Tandem catalysis in electrocatalytic nitrate reduction: Unlocking efficiency and mechanism

Abstract The electrochemical nitrate reduction reaction (NO 3 RR) holds promise for ecofriendly nitrate removal. However, the challenge of achieving high selectivity and efficiency in electrocatalyst systems still significantly hampers the mechanism understanding and the large‐scale application. Tandem catalysts, comprising multiple catalytic components working synergistically, offer promising potential for improving the efficiency and selectivity of the NO 3 RR. This review highlights recent progress in designing tandem catalysts for electrochemical NO 3 RR, including the noble metal‐related system, transition metal electrocatalysts, and pulsed electrocatalysis strategies. Specifically, the optimization of active sites, interface engineering, synergistic effects between catalyst components, various in situ technologies, and theory simulations are discussed in detail.
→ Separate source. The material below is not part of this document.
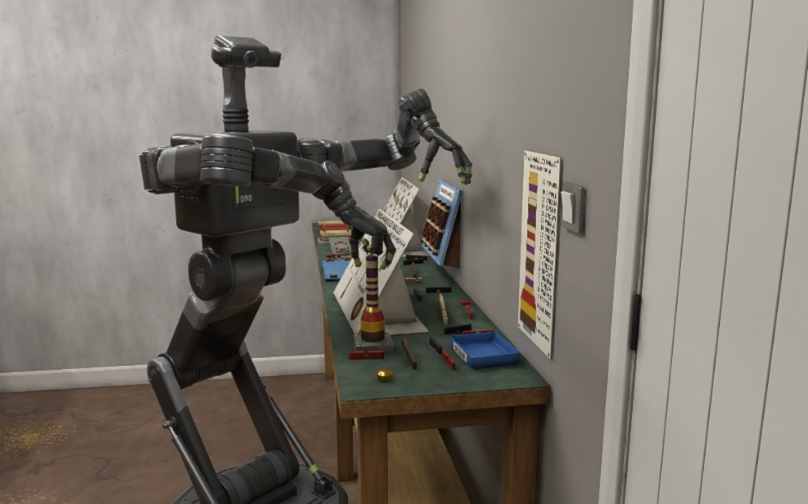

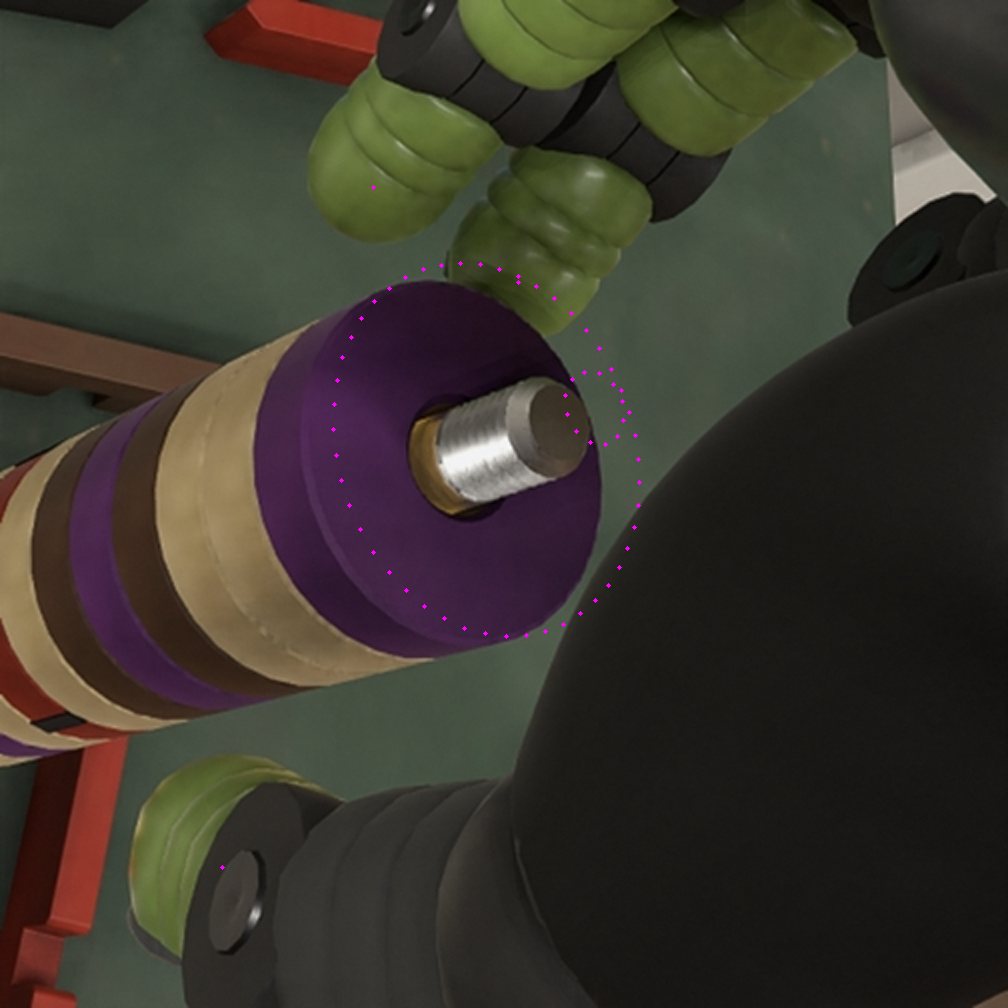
Challenges and opportunities in the development of tandem catalysts for scaling up electrochemical NO 3 RR are further discussed, such as stability, durability, and reaction mechanisms. By outlining possible solutions for future tandem catalyst design, this review aims to open avenues for efficient nitrate reduction and comprehensive insights into the mechanisms for energy sustainability and environmental safety.